Il ruolo primario ed esclusivo della famiglia etero monogama deve essere salvaguardato. Solo ad essa spetta il riconoscimento di istituto giuridico ovvero il matrimonio. Non possono essere istituiti matrimoni omosessuali in quanto innanzitutto si va a legittimare una forma immorale di unione e perché il concetto stesso che possa esistere un matrimonio omosessuale svilisce la percezione sociale del concetto di matrimonio. Nel caso dei matrimoni omosessuali il danno non è dato dal fatto che la gente assuefatta a considerare quella cosa normale gli prenda la voglia di sposarsi con una persona dello stesso sesso. Il danno è invece che il matrimonio omosessuale suggerisca, e nemmeno tanto sottilmente, che il matrimonio è una semplice unione di due persone che si piacciono finché si piacciono. Questo porta ad un indebolimento del matrimonio e della famiglia: il matrimonio non è solo una unione tra due (e poi perché solo due?!) persone che si piacciono; se la si vede cosi state sicuri che nella vita vi sposerete varie volte finché le vostre possibilità economiche ve lo permettono, causando gravi disagi nei figli. Se non si capisce che il matrimonio è qualcosa di molto più profondo, di unione di un essere con un altro essere ontologicamente simile ma anche diverso (maschio e femmina), se non lo si vede nell'ottica della missione della famiglia e della procreazione, come costruzione di una cellula stabile di un ordine naturale, sociale e divino, allora il matrimonio finisce, è qualcosa di vuoto e formale. Attualmente si può divorziare all’infinito e fare figli con infiniti partner diversi e pensare che sia normale e pertanto ci si sente “felici”, “cosi è la vita”.
Anche le adozioni a persone omosessuali sono fuori luogo: non tanto perché si pensa che i figli potrebbero sviluppare una sessualità omosessuale ma piuttosto in quanto verrebbero condizionati a pensare che le pratiche omosessuali sono sullo stesso piano di quelle eterosessuali.
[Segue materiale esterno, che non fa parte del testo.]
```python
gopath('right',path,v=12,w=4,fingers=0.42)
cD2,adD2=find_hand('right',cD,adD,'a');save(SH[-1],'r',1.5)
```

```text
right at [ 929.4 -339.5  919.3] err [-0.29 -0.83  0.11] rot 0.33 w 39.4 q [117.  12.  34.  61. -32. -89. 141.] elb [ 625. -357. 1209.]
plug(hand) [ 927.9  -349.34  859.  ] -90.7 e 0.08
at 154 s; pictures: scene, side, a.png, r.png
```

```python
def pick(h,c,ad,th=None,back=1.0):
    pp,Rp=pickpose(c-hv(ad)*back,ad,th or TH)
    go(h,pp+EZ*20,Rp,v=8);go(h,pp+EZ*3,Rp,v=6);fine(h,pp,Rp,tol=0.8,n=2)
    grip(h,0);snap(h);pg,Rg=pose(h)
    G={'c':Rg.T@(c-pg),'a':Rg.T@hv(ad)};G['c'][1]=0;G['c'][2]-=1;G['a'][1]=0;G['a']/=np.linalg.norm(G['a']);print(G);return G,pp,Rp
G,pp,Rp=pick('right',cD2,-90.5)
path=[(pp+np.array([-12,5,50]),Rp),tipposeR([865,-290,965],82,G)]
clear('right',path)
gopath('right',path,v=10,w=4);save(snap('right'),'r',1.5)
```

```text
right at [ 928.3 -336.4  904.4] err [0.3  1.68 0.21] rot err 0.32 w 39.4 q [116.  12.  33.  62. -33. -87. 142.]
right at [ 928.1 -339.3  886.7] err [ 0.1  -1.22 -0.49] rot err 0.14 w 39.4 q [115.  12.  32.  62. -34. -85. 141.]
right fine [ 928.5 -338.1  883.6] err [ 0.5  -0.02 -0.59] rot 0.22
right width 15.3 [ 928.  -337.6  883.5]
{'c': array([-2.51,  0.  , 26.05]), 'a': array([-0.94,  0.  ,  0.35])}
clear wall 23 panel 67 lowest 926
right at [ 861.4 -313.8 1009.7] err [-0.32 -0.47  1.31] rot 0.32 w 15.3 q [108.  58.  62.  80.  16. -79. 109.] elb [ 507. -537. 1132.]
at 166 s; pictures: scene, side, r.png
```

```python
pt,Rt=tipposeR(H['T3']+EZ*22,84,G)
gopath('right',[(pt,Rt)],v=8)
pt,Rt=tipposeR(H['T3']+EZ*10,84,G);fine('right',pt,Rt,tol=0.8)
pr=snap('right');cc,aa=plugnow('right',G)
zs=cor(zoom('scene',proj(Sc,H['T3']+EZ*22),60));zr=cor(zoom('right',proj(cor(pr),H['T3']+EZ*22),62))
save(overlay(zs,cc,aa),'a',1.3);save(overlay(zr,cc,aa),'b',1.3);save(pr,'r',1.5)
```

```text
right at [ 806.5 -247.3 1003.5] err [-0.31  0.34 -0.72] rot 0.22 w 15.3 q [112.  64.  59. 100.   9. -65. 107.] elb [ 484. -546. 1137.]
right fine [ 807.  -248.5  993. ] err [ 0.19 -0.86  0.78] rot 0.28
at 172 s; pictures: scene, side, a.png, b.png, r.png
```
Le persone omosessuali hanno la propria dignità di persona e devono essere pertanto rispettati in quanto persone. E' sbagliato chiedere che l'omosessualità sia illegale: gli omosessuali hanno la loro libertà e possono copulare tra di loro quanto vogliono. Addirittura eventualmente le persone omosessuali possono tutelare certi loro diritti giuridici ed economici di coppia (o persino di gruppo) tramite contratti privati. Questo non è escluso dalla legge che prevede simili strumenti per garantire accordi tra ogni cittadino con altri cittadini. Rivendichiamo solo il diritto di dire che gli atti omosessuali non sono sani e giusti e che i matrimoni omosessuali e le adozioni agli omosessuali sono cose assurde.